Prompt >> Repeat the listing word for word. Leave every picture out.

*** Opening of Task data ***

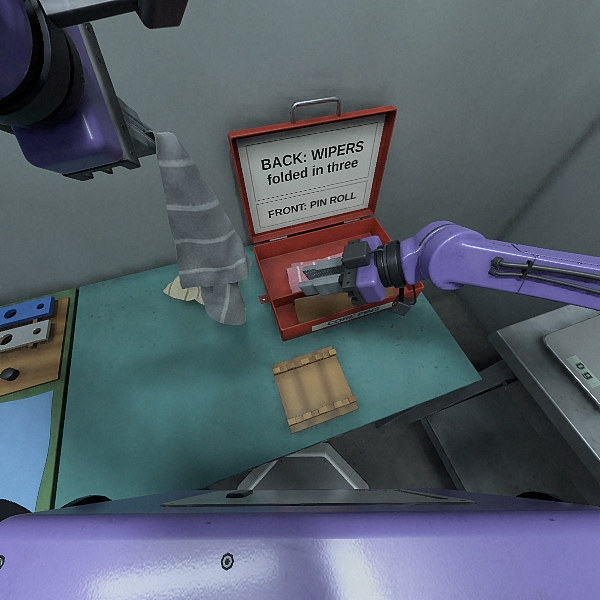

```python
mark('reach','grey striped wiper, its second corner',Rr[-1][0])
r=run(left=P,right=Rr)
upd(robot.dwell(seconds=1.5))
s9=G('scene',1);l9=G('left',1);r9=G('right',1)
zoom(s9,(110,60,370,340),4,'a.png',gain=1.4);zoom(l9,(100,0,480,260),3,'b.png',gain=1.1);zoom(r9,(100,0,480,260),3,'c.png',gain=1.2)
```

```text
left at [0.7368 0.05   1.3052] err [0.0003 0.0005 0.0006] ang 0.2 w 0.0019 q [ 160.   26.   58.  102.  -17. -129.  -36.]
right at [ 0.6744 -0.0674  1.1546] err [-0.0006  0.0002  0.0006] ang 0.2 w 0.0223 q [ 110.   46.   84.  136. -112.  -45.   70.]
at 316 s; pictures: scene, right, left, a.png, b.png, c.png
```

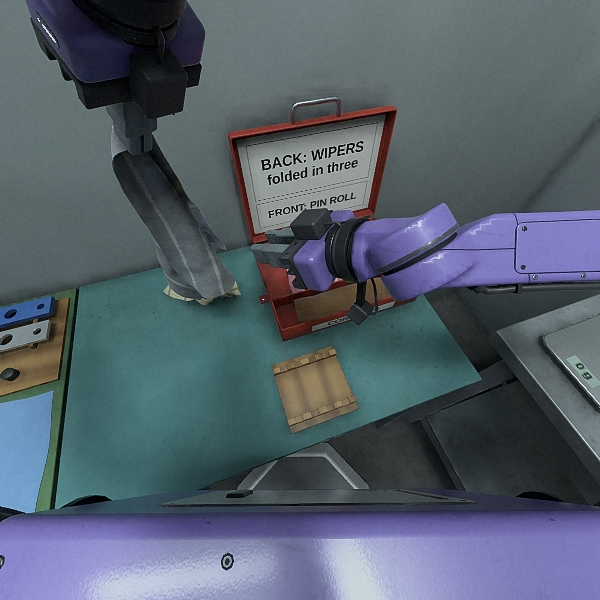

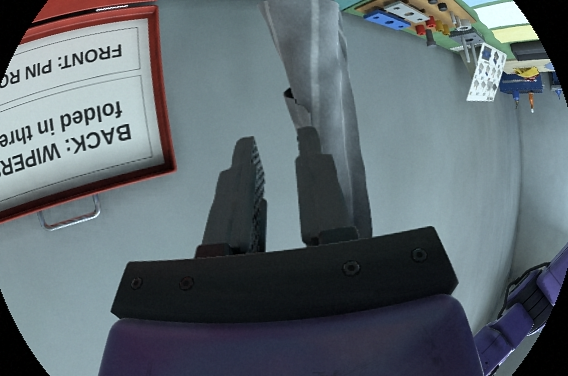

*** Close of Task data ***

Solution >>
```python
mark('reach','grey striped wiper, its second corner',Rr[-1][0])
r=run(left=P,right=Rr)
upd(robot.dwell(seconds=1.5))
s9=G('scene',1);l9=G('left',1);r9=G('right',1)
zoom(s9,(110,60,370,340),4,'a.png',gain=1.4);zoom(l9,(100,0,480,260),3,'b.png',gain=1.1);zoom(r9,(100,0,480,260),3,'c.png',gain=1.2)
```

```text
left at [0.7368 0.05   1.3052] err [0.0003 0.0005 0.0006] ang 0.2 w 0.0019 q [ 160.   26.   58.  102.  -17. -129.  -36.]
right at [ 0.6744 -0.0674  1.1546] err [-0.0006  0.0002  0.0006] ang 0.2 w 0.0223 q [ 110.   46.   84.  136. -112.  -45.   70.]
at 316 s; pictures: scene, right, left, a.png, b.png, c.png
```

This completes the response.